In an important study utilizing functional MRI of the brain, researchers compared forty people suffering from burnout to seventy controls and found significant differences. (1)

The functional connectivity between the amygdala and the anterior cingulate cortex correlated with the ability to down-regulate negative emotion. This connectivity was significantly weaker in the burnout group, as was the amygdala connectivity with the dorsolateral prefrontal cortex and the motor cortex, whereas connectivity from the amygdala to the cerebellum and the insular cortex were stronger.

In subjects suffering from chronic occupational stress, the functional couplings within the emotion- and stress-processing limbic networks seem to be altered, and associated with a reduced ability to down-regulate the response to emotional stress, providing a biological substrate for a further facilitation of the stress condition.

MATRIX 2.0

What are you gonna do?

eeyore-stop-physician-burnout-functional-mri-brain-changesOpt-240W.jpgHere is a quick way out of the downward spiral and a story to illustrate the power of this tool.

Realize that having a good day is a choice. A good day is not something you manufacture or will into existence as in, "I am going to make this a good day". 

A good day is a choice, as in "today IS a good day."

Even if yesterday and the day before that and the day before that were bad days, when you wake up tomorrow go ahead and say it out loud, "Today is a good day" and watch how it changes your experience.

  • Take off the straitjacket of Eeyore Effect
  • Remove your sh*t colored glasses
  • Watch how things change
  • Do a Manual Reset on the connectivity between the amygdala and the anterior cingulate cortex

NOTE:
If you scoff at this advice, are absolutely certain it won't work or are fighting mad at my suggestion and want to argue with me that your life really IS sh*t ... then you may be dealing with physician burnout rather than garden-variety Eeyore Effect. If that is the case a Discovery Session with one of our coaches is your best next step.

============

A True Story

Way back in 2001 when I was commuting an hour into Seattle each day for my coach training, I first learned about "happiness is a choice" and the technique of deciding today is a good day. I woke up one day and said out loud, "today is a good day," and here is how that day rolled out.
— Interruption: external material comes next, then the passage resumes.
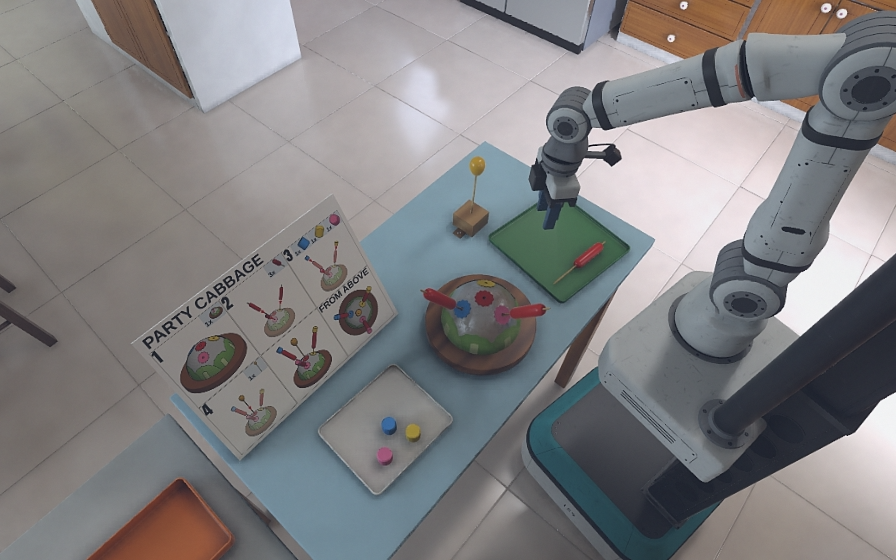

My drive into the city was about an hour on a three lane highway (I-5) and I had a Toyota pickup with 200,000 miles on it. I was in the fast lane, in stop and go traffic when all the lights on the dash went on (all of them red of course) and the engine died while I was rolling at about 5 mph.

I had a brief vision of coming to a stop in the fast lane and how that was going to be a sh*t show, when a gap opened up in the concrete jersey barrier on my left just big enough for the truck. With my last 10 feet of inertia I rolled to a stop tucked  to the left of the fast lane in one of those little pockets where the cops set up their speed traps.

Said to myself, "how am I going to get a tow truck from here in the middle of the freakin' highway" (no cell phone) and when I opened the door, stood up and looked back into the traffic there was a tow truck six cars back in the middle lane already coming my way with his turn signal on.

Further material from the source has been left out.